Given that the smoking propensities of youths remain mysterious, it seems strange to tax the 98 percent of smokers who are adults in order to experiment on the two percent of smokers who aren’t. Here we arrive at the philosophical crux of the Democrats’ position. The White House believes higher cigarette prices will induce some adult smokers to quit and others to smoke less heavily, thereby improving their health.
This is an altogether new kind of justification for regulating cigarettes. It is not like banning smoking in the workplace, which protects nonsmokers from being forced to breathe in their coworkers’ secondhand smoke. Nor is it like restricting tobacco advertising, which protects children (who cannot always make informed decisions) from a dangerous product. Rather, the intent is to protect adult smokers from themselves. As a Treasury Department official concedes: “Quite frankly, we’re making a paternalistic argument because it’s an addictive product.”
The claim here is simple. Since nicotine is addictive, adult smokers cannot rationally choose how much they smoke. For purposes of the decision whether or not to smoke, they are, in effect, children. Therefore, the government will try to induce them to quit for their own good. “Our view is that smoking is a regressive habit,” argues Reed. The poor will pay more taxes, the Treasury Department official acknowledges, but they “will gain disproportionately in health terms.”
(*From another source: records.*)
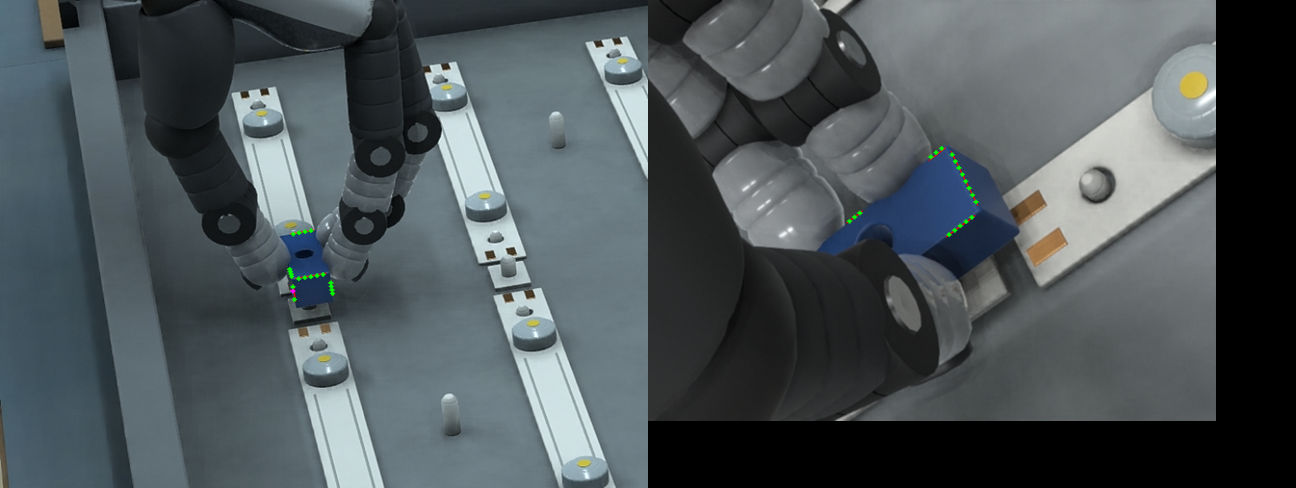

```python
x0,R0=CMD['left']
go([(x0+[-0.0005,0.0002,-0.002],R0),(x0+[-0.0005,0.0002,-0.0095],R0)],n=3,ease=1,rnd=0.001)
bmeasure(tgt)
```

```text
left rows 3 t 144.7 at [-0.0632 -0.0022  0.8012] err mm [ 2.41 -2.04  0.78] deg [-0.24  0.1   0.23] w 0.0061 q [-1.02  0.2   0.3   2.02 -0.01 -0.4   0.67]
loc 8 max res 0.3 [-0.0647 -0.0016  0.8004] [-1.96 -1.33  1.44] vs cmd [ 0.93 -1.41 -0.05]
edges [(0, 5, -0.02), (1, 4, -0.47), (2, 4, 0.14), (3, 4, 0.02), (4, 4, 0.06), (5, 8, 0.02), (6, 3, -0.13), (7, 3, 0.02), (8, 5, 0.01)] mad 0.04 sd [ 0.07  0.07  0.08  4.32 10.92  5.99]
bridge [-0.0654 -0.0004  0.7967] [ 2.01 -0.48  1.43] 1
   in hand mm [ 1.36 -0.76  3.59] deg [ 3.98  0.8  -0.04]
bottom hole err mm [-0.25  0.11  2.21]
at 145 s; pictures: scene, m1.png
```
But there’s a paradox. The people gaining in health terms aren’t exactly the same people who pay the tax. Those who enjoy the most health benefits—the ones who reduce their smoking—will pay the least tax. Those who continue their smoking habit will get no health benefits at all but will pay the most tax.The minimum-wage worker who spends another five percent of his income on tobacco taxes will hardly be comforted by the knowledge that his neighbor who quit has added another couple of years to his life expectancy.
Second, the Clintonites are having it both ways about addiction. The addictiveness of smoking may offer a rationale for protecting smokers from themselves, but it undercuts the rationale for taxing them. Why punish people for behavior they can’t control?
The overriding problem with paternalism is that it overstates the meaning of addiction. Nicotine may be addictive, but that doesn’t mean smokers have lost all free will. One-half of all adults who have ever smoked have quit. As Harvard law professor W. Kip Viscusi shows in Smoking: Making the Risky Decision, smokers fully comprehend the health risks of cigarettes. Viscusi conducted surveys about the probability that cigarettes could cause lung cancer, for instance, and found that a large majority of the public overstates the risk of contracting lung cancer from smoking. Smoking, then, is not quite a fully rational decision to trade health and longevity for the pleasure of tobacco, but neither is it a purely compulsive tic of the helpless addict.
The tobacco industry has cheapened the language of individual freedom. But, in the end, smoking really is largely a personal decision. It’s fine to regulate cigarette advertising or to protect nonsmokers from secondhand smoke. These activities have broad effects. Liberalism also holds, however, that individuals should be able to make their own decisions on matters that only affect themselves. The hard choices come when the demands of economic justice and personal liberty collide. On the matter of cigarette taxes, the two values dovetail. How did liberals wind up on the other side?
This article appeared in the May 18, 1998 issue of the magazine.